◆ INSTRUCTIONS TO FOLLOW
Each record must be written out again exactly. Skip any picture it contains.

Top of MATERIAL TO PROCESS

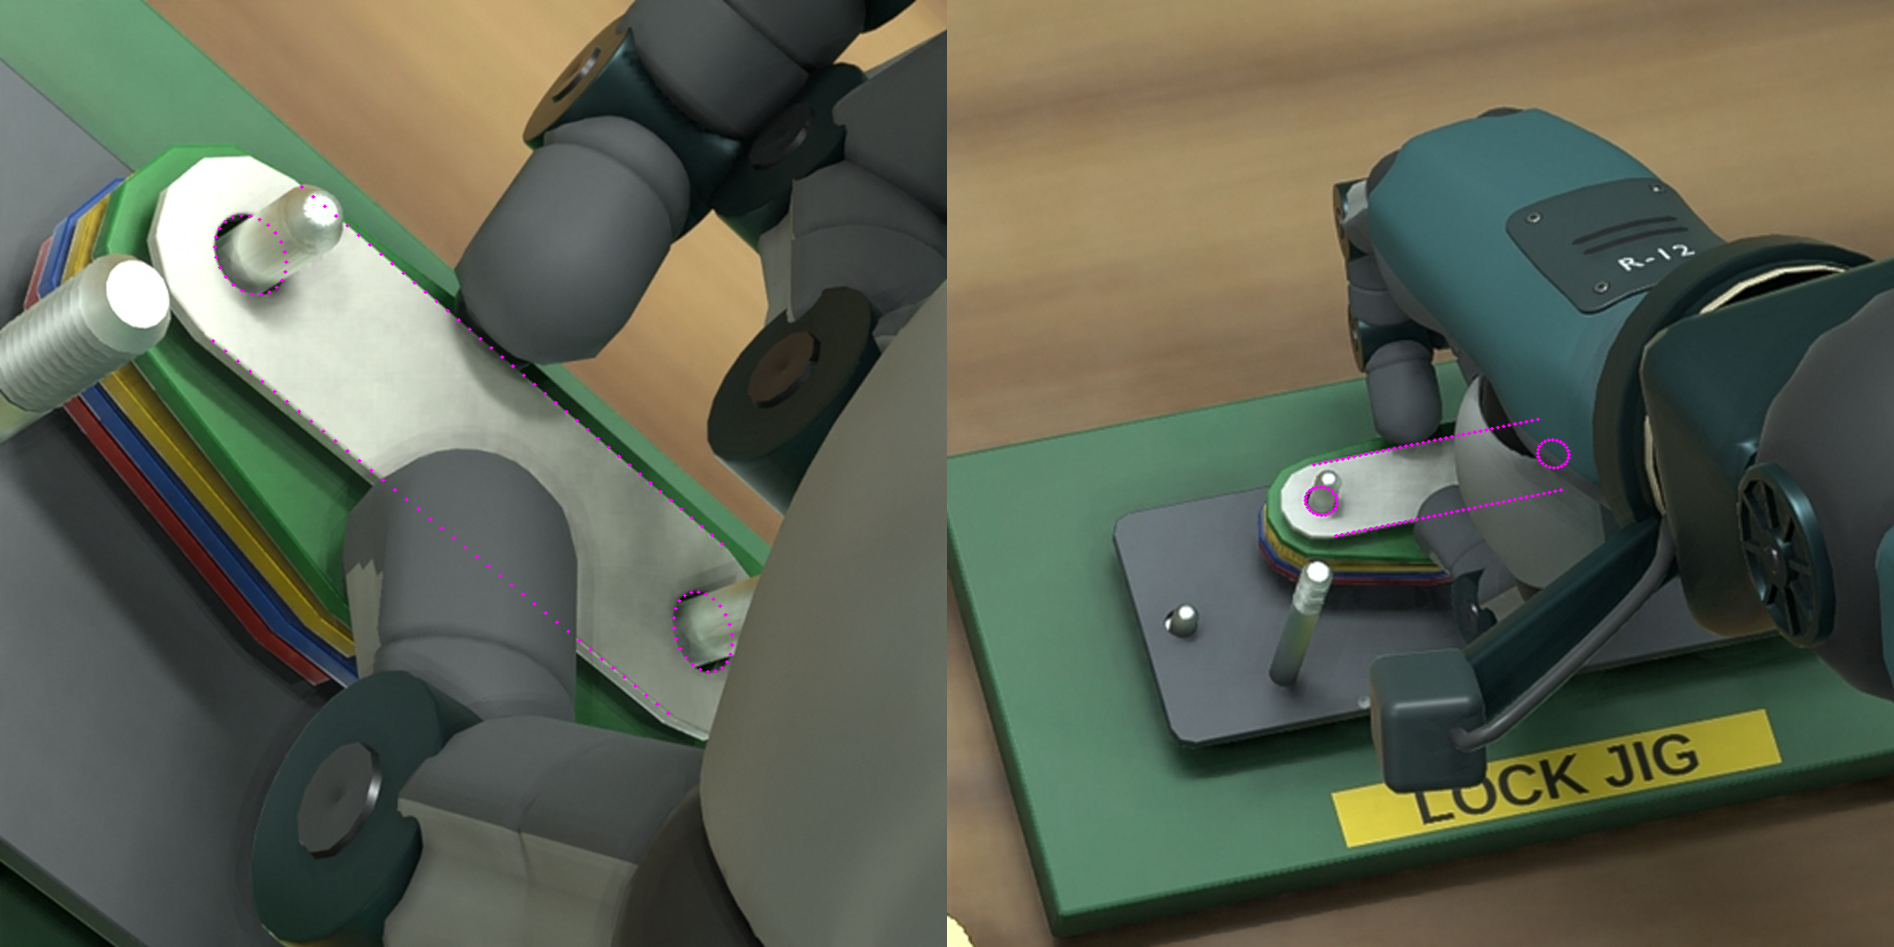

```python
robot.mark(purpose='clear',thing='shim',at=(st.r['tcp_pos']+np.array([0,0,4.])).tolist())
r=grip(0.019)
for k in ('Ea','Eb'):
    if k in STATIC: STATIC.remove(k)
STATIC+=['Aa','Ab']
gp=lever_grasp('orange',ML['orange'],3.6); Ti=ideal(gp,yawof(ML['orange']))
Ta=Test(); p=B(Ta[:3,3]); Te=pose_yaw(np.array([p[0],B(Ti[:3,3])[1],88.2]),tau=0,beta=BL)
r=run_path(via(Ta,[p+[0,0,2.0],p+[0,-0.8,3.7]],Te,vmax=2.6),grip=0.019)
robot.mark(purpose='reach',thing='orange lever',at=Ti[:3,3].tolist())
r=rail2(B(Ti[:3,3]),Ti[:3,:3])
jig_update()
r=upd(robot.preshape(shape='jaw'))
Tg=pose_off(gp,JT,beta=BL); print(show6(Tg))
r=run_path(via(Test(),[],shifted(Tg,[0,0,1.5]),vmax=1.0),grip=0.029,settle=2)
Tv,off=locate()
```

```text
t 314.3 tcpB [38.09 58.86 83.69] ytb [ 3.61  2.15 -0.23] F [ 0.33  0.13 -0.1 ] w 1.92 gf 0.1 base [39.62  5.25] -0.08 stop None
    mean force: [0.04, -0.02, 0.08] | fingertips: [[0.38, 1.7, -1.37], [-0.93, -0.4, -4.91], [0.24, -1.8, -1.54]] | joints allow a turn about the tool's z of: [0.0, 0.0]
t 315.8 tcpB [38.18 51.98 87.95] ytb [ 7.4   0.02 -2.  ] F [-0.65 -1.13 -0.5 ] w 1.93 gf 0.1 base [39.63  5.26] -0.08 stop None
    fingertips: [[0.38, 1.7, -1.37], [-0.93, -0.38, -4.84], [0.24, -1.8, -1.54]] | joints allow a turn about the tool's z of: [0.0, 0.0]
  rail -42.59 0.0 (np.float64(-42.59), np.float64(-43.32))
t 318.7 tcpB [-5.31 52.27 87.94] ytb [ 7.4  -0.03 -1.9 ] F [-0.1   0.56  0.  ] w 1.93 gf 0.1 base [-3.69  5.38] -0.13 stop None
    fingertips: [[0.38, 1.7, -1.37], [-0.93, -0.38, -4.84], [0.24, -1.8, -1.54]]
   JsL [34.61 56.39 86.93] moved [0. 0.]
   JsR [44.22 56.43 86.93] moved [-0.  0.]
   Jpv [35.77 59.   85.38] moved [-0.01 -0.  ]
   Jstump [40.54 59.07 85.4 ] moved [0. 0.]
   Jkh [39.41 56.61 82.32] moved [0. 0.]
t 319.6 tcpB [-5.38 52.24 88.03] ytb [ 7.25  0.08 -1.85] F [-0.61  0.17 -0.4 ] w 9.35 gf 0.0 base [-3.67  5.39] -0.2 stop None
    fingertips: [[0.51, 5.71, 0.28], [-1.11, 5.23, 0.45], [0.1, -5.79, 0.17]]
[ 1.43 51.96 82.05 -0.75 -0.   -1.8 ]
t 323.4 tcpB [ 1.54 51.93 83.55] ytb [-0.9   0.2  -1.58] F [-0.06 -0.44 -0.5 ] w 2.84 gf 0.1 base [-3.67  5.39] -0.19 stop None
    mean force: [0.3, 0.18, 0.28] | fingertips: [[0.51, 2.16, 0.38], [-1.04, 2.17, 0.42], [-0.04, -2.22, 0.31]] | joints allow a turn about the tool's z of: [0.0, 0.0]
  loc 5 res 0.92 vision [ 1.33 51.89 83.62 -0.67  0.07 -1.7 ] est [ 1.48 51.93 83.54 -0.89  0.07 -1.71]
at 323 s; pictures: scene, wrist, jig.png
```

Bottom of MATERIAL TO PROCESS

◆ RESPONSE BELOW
```python
robot.mark(purpose='clear',thing='shim',at=(st.r['tcp_pos']+np.array([0,0,4.])).tolist())
r=grip(0.019)
for k in ('Ea','Eb'):
    if k in STATIC: STATIC.remove(k)
STATIC+=['Aa','Ab']
gp=lever_grasp('orange',ML['orange'],3.6); Ti=ideal(gp,yawof(ML['orange']))
Ta=Test(); p=B(Ta[:3,3]); Te=pose_yaw(np.array([p[0],B(Ti[:3,3])[1],88.2]),tau=0,beta=BL)
r=run_path(via(Ta,[p+[0,0,2.0],p+[0,-0.8,3.7]],Te,vmax=2.6),grip=0.019)
robot.mark(purpose='reach',thing='orange lever',at=Ti[:3,3].tolist())
r=rail2(B(Ti[:3,3]),Ti[:3,:3])
jig_update()
r=upd(robot.preshape(shape='jaw'))
Tg=pose_off(gp,JT,beta=BL); print(show6(Tg))
r=run_path(via(Test(),[],shifted(Tg,[0,0,1.5]),vmax=1.0),grip=0.029,settle=2)
Tv,off=locate()
```

```text
t 314.3 tcpB [38.09 58.86 83.69] ytb [ 3.61  2.15 -0.23] F [ 0.33  0.13 -0.1 ] w 1.92 gf 0.1 base [39.62  5.25] -0.08 stop None
    mean force: [0.04, -0.02, 0.08] | fingertips: [[0.38, 1.7, -1.37], [-0.93, -0.4, -4.91], [0.24, -1.8, -1.54]] | joints allow a turn about the tool's z of: [0.0, 0.0]
t 315.8 tcpB [38.18 51.98 87.95] ytb [ 7.4   0.02 -2.  ] F [-0.65 -1.13 -0.5 ] w 1.93 gf 0.1 base [39.63  5.26] -0.08 stop None
    fingertips: [[0.38, 1.7, -1.37], [-0.93, -0.38, -4.84], [0.24, -1.8, -1.54]] | joints allow a turn about the tool's z of: [0.0, 0.0]
  rail -42.59 0.0 (np.float64(-42.59), np.float64(-43.32))
t 318.7 tcpB [-5.31 52.27 87.94] ytb [ 7.4  -0.03 -1.9 ] F [-0.1   0.56  0.  ] w 1.93 gf 0.1 base [-3.69  5.38] -0.13 stop None
    fingertips: [[0.38, 1.7, -1.37], [-0.93, -0.38, -4.84], [0.24, -1.8, -1.54]]
   JsL [34.61 56.39 86.93] moved [0. 0.]
   JsR [44.22 56.43 86.93] moved [-0.  0.]
   Jpv [35.77 59.   85.38] moved [-0.01 -0.  ]
   Jstump [40.54 59.07 85.4 ] moved [0. 0.]
   Jkh [39.41 56.61 82.32] moved [0. 0.]
t 319.6 tcpB [-5.38 52.24 88.03] ytb [ 7.25  0.08 -1.85] F [-0.61  0.17 -0.4 ] w 9.35 gf 0.0 base [-3.67  5.39] -0.2 stop None
    fingertips: [[0.51, 5.71, 0.28], [-1.11, 5.23, 0.45], [0.1, -5.79, 0.17]]
[ 1.43 51.96 82.05 -0.75 -0.   -1.8 ]
t 323.4 tcpB [ 1.54 51.93 83.55] ytb [-0.9   0.2  -1.58] F [-0.06 -0.44 -0.5 ] w 2.84 gf 0.1 base [-3.67  5.39] -0.19 stop None
    mean force: [0.3, 0.18, 0.28] | fingertips: [[0.51, 2.16, 0.38], [-1.04, 2.17, 0.42], [-0.04, -2.22, 0.31]] | joints allow a turn about the tool's z of: [0.0, 0.0]
  loc 5 res 0.92 vision [ 1.33 51.89 83.62 -0.67  0.07 -1.7 ] est [ 1.48 51.93 83.54 -0.89  0.07 -1.71]
at 323 s; pictures: scene, wrist, jig.png
```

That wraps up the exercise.